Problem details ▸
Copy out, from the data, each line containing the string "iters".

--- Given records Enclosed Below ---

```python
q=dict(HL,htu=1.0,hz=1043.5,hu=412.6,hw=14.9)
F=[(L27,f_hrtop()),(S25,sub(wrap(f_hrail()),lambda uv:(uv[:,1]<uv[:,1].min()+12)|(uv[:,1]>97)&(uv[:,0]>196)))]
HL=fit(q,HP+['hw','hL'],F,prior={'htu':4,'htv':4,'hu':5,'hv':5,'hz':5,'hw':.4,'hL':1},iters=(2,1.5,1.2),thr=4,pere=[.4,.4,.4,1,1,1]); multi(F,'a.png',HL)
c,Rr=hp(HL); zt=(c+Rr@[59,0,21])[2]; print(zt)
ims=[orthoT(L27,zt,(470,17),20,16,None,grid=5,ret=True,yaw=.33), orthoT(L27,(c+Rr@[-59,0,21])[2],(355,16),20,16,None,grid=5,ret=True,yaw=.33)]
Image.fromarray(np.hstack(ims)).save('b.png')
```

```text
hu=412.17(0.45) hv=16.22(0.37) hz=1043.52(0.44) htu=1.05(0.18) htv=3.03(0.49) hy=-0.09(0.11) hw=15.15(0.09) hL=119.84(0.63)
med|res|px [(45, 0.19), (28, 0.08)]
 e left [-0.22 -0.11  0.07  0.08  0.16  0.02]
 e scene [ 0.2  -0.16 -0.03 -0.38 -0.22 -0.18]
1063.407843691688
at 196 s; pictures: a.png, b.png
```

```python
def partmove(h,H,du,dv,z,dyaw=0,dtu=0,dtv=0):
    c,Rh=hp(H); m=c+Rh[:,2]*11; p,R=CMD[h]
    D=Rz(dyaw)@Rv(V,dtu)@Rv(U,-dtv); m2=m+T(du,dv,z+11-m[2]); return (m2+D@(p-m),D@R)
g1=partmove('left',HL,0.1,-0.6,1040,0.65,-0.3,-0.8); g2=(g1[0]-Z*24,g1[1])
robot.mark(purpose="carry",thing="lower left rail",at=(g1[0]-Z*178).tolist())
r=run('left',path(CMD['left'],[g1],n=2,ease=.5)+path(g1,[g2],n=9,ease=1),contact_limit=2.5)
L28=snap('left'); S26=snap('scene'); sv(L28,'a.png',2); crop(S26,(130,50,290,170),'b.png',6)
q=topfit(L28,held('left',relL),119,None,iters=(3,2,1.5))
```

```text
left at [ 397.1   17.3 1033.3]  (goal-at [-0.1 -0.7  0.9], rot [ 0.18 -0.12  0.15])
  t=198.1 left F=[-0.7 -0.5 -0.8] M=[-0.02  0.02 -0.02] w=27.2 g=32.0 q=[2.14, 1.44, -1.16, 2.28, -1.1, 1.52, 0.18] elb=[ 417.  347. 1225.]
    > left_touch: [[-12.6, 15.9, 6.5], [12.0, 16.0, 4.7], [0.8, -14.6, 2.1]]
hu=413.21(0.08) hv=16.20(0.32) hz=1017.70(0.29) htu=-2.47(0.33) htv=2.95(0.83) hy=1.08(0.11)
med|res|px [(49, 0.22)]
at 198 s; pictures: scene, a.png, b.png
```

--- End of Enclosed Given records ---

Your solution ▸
HL=fit(q,HP+['hw','hL'],F,prior={'htu':4,'htv':4,'hu':5,'hv':5,'hz':5,'hw':.4,'hL':1},iters=(2,1.5,1.2),thr=4,pere=[.4,.4,.4,1,1,1]); multi(F,'a.png',HL)
q=topfit(L28,held('left',relL),119,None,iters=(3,2,1.5))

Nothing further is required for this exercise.